ECLI:NL:HR:2010:BL6761
Hoge Raad
- Cassatie
- F.H. Koster
- J.P. Balkema
- J.W. Ilsink
- H.A.G. Splinter-van Kan
- W.F. Groos
- Rechtspraak.nl
Cumulatieve kwalificatie en vernietiging van de bestreden uitspraak in een strafzaak
In deze zaak heeft de Hoge Raad op 6 juli 2010 uitspraak gedaan in een cassatieprocedure tegen een arrest van het Gerechtshof te 's-Hertogenbosch. De verdachte, geboren in 1985 en ten tijde van de aanzegging gedetineerd in de Penitentiaire Inrichting 'Vught', had beroep ingesteld tegen een eerdere uitspraak van het Hof. De advocaat van de verdachte, mr. J. Goudswaard, had middelen van cassatie voorgesteld. De Advocaat-Generaal Vegter concludeerde tot vernietiging van de bestreden uitspraak, maar alleen voor wat betreft de kwalificatie van de feiten en de duur van de opgelegde gevangenisstraf.
De Hoge Raad oordeelde dat er sprake was van een kennelijke misslag in de bewezenverklaring, waarbij de woorden 'en/of' in de kwalificatie van de feiten niet correct waren. De Hoge Raad verbeterde de kwalificatie naar 'medeplegen van poging tot afpersing of diefstal, voorafgegaan van geweld en bedreiging met geweld tegen personen, gepleegd met het oogmerk de diefstal voor te bereiden'. Daarnaast werd de opgelegde gevangenisstraf verminderd van vijf jaren naar vier jaren en negen maanden, omdat de redelijke termijn in de cassatiefase was overschreden.
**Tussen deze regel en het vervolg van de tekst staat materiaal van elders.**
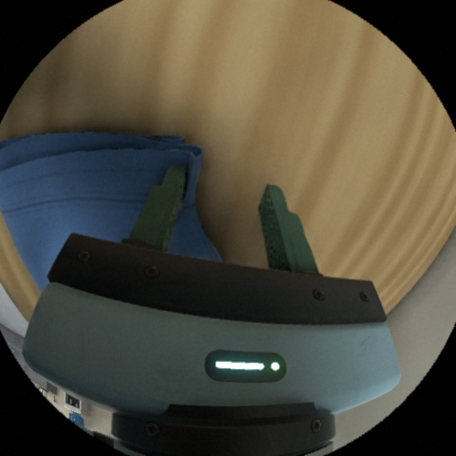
De Hoge Raad concludeerde dat de middelen van de verdachte niet tot cassatie konden leiden, behalve voor de kwalificatie en de strafmaat. De uitspraak van de Hoge Raad is van belang voor de rechtsontwikkeling, vooral met betrekking tot de cumulatieve kwalificatie van strafbare feiten en de toepassing van artikel 55 Sr. De beslissing van de Hoge Raad is uitgesproken door de vice-president en vier raadsheren, in aanwezigheid van de griffier.